Why Varying Your Child’s Favorite Game is Helpful

“Socially connecting and relating to people is a big challenge for our children on the autism spectrum. Therefore, we want to help our children view people as exciting and fun to be around as much as possible. Each time you work on your child’s social skills, it becomes a stepping stone to helping them in many other areas of growth. When you are in a game or activity with your fantastic child, try The Son-Rise Program® technique of Varying the Game you are playing.

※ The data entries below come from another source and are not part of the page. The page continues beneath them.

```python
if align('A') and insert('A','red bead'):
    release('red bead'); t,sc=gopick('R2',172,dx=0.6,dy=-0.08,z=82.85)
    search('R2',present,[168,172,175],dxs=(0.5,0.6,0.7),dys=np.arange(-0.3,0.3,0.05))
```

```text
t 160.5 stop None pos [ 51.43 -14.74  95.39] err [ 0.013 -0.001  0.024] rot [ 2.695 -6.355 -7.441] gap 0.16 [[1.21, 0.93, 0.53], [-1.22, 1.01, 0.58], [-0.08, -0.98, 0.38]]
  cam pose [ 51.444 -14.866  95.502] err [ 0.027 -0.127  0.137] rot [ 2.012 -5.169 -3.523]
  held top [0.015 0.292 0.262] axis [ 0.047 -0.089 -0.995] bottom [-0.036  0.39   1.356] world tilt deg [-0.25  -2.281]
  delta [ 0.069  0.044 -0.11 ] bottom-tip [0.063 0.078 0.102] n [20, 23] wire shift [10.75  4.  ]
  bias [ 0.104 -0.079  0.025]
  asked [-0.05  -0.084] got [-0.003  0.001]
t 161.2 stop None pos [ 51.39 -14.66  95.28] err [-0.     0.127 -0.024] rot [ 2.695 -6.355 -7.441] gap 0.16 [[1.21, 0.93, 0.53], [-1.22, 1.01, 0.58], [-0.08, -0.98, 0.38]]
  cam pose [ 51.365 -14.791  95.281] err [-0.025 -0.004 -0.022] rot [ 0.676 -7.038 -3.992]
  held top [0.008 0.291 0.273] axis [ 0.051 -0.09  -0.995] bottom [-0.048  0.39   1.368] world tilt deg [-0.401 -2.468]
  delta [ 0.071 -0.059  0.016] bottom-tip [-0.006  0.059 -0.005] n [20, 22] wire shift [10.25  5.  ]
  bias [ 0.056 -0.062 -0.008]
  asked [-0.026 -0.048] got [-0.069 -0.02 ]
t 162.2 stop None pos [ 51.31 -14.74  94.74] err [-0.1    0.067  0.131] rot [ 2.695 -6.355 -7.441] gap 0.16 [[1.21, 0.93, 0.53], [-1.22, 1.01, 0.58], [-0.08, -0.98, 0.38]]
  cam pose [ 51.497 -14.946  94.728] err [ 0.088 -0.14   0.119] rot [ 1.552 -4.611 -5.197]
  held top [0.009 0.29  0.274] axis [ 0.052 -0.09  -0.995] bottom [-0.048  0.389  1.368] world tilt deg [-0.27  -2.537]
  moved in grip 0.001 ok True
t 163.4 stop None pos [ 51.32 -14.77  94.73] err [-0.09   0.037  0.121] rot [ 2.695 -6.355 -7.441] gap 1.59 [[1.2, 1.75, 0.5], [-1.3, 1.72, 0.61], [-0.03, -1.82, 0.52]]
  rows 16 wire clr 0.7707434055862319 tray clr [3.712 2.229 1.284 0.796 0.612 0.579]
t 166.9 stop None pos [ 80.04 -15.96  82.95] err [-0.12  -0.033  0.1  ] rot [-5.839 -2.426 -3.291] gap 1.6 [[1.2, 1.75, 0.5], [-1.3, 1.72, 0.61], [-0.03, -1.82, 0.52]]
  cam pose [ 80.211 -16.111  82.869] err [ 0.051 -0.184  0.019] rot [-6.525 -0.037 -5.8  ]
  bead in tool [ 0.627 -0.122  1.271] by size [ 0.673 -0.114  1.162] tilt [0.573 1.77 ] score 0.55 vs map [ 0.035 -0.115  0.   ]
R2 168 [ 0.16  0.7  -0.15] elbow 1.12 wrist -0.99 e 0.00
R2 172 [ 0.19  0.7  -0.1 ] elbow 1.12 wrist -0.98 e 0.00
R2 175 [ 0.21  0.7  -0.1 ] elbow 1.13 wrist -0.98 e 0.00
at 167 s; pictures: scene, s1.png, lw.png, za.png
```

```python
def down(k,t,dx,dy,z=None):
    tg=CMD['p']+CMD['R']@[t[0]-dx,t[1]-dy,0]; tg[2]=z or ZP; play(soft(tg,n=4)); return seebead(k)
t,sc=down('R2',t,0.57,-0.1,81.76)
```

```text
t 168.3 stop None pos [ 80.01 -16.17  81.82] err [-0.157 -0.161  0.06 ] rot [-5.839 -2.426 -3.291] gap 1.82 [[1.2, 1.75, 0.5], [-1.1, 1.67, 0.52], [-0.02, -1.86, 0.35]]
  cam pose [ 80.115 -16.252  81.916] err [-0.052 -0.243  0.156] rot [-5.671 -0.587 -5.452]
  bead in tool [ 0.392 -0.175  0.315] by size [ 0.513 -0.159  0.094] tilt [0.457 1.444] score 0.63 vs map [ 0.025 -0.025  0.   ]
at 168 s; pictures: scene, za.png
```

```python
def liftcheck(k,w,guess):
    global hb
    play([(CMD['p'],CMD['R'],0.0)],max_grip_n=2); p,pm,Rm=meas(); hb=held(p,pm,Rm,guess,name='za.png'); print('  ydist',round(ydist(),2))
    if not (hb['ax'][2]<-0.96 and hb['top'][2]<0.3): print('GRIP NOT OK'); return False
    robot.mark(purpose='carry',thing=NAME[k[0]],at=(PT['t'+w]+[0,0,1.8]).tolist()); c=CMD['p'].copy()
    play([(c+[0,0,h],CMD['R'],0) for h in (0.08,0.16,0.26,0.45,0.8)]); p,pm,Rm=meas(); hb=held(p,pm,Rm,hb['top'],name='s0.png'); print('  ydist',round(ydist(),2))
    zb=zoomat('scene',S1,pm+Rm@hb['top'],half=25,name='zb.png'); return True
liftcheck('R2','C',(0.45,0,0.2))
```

“When you offer your child fun variations to the things they love, it increases the odds that they will attend to you and find it easier and more compelling to pay attention to you. What would happen if you started clucking like a chicken in the middle of dinner with your family? Everyone would notice and pay attention to you! We all appreciate these playful, silly, spontaneous moments! Most of us want to stick around to discover what will happen next! The same is true for our children with autism.

“Varying the Game Looks like this:

• “While giving your child a piggyback ride, you pretend that your foot keeps getting stuck to the floor as you walk. Pretend that this takes you by surprise and gasp in a funny way!
• “Do a funny character voice (e.g., Goofy, Bart Simpson, or Donkey from Shrek) while reading a book to your child.
• “In the middle of singing your child’s favorite song, keep moving your mouth, but do not make a sound! Be the silly singer who keeps randomly losing their voice!
• “Challenge yourself to add at least one fun new variation to any game that your child enjoys.

Inspire your child to connect more deeply with you and want to keep coming back from more!”